Habría que evaluar también cuantos recursos de inconstitucionalidad se han elaborado en contra de la promulgación de leyes o disposiciones arbitrarias que violentan derechos humanos de las y los oaxaqueños y por qué no se denuncia la inmoral impunidad de las autoridades de justicia, por los numerosos feminicidios que se cometen en las distintas regiones del estado y que colocan a la entidad en los primeros sitios de la estadística nacional?. En fin, el Consejo ciudadano de la DDHPO y la Comisión Permanente de Derechos Humanos deben cumplir con sus obligaciones y realizar la evaluación urgente del desempeño de este organismo autónomo, ya que las auditorias que realiza la Auditoria Superior de Fiscalización del Estado, para nada tocan lo referente al desempeño y eficiencia programática.

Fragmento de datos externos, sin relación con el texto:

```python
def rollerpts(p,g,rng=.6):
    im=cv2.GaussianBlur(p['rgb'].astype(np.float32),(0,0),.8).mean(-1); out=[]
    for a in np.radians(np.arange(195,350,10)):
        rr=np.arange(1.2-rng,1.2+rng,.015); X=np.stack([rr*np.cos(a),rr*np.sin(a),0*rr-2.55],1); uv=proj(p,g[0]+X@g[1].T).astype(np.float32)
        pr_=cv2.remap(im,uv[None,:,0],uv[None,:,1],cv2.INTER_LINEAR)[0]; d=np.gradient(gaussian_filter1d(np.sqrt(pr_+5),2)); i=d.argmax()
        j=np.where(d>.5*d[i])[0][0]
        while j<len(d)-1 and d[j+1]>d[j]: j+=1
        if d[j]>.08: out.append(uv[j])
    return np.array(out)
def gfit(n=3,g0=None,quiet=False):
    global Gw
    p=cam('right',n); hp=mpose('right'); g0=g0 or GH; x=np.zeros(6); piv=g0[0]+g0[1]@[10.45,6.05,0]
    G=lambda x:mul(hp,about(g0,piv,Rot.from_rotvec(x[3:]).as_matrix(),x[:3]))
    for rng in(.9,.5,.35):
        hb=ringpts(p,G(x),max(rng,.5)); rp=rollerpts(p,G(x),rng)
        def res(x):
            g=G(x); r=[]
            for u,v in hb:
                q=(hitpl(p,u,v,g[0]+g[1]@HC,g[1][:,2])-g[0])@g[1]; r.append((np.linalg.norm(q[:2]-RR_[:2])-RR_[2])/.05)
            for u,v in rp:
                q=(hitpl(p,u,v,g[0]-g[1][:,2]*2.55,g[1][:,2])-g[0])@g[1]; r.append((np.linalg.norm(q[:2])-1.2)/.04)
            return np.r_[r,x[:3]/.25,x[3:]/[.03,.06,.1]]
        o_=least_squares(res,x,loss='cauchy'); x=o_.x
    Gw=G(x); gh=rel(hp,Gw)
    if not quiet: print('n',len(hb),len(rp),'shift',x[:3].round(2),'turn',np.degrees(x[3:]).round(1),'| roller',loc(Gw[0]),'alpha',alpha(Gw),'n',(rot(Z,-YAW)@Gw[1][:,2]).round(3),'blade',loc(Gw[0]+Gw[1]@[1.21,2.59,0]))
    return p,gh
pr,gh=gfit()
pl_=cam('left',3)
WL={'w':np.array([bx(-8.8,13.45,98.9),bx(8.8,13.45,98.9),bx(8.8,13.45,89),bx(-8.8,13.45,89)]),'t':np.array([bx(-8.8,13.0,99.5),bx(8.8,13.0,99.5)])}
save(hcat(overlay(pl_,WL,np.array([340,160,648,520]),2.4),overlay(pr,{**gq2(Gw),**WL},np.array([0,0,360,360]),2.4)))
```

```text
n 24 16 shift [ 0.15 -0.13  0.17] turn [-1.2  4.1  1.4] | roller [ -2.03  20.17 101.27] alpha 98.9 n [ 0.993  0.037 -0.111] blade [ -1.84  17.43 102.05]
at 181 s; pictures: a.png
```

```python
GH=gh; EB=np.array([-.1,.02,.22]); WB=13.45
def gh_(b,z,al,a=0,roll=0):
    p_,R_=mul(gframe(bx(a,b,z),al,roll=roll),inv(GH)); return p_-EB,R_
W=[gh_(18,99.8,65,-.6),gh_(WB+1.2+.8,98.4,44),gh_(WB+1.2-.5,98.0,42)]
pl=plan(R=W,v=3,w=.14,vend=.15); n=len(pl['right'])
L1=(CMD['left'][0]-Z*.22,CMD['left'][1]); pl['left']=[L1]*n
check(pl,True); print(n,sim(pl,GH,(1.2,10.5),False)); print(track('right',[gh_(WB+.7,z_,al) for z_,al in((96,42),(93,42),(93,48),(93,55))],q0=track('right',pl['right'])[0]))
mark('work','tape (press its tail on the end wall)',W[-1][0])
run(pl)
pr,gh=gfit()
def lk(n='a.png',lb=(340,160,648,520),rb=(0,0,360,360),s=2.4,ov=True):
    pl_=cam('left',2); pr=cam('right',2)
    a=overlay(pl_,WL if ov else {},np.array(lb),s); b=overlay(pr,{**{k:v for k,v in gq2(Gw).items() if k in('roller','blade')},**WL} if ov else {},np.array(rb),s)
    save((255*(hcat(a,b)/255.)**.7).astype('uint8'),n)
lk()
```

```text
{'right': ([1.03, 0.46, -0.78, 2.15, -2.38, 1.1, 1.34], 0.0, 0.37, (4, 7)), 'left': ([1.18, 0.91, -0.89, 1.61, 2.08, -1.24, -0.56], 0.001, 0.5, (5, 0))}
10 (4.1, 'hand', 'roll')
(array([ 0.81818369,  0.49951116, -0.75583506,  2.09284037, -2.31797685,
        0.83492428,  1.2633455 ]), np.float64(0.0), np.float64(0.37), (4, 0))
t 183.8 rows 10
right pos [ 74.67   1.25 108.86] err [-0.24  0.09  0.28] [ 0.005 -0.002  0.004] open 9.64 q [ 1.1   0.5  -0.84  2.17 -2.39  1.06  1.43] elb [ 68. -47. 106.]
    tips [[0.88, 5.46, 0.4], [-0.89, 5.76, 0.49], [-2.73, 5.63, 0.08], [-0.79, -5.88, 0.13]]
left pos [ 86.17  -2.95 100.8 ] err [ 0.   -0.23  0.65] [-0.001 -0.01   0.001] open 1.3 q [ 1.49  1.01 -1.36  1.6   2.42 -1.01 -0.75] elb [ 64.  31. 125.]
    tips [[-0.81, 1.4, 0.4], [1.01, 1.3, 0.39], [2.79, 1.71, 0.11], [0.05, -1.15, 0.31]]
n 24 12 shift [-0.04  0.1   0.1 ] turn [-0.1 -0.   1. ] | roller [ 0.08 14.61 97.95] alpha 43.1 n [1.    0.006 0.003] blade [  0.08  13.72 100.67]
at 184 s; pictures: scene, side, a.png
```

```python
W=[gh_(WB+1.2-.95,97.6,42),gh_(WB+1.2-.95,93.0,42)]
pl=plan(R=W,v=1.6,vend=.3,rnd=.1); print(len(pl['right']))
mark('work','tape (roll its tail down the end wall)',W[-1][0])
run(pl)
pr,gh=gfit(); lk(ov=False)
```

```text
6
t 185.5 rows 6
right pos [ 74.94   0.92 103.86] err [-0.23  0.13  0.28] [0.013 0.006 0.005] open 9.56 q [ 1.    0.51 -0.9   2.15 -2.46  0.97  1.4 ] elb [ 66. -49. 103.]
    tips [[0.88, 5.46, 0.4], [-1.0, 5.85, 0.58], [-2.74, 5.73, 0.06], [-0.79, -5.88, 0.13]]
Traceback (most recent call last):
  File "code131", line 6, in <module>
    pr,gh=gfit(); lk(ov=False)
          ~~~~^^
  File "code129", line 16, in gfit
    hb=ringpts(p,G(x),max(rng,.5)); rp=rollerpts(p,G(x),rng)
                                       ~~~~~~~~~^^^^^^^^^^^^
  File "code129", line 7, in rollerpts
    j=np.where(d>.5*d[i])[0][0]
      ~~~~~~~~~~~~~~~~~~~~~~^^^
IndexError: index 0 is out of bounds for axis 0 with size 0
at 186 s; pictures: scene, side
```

Tal parece que, ahora, la DDHPO solo enfoca su presupuesto, personal y acciones programáticas para la atención de las y los migrantes centroamericanos, por recomendaciones directas del tutor de la Defensora; por todo ello, se ratifica la necesidad de que, tanto el Consejo Ciudadano o lo que quede de este, así como la Comisión Permanente de Derechos Humanos del Congreso del Estado, vigilen muy de cerca las graves anomalías y deficiencias que se están dando al interior de este organismo, cuya titular actúa con las mismas actitudes arbitrarias y llenas de prepotencia, como lo hace a nivel nacional la Presidenta de la CNDH.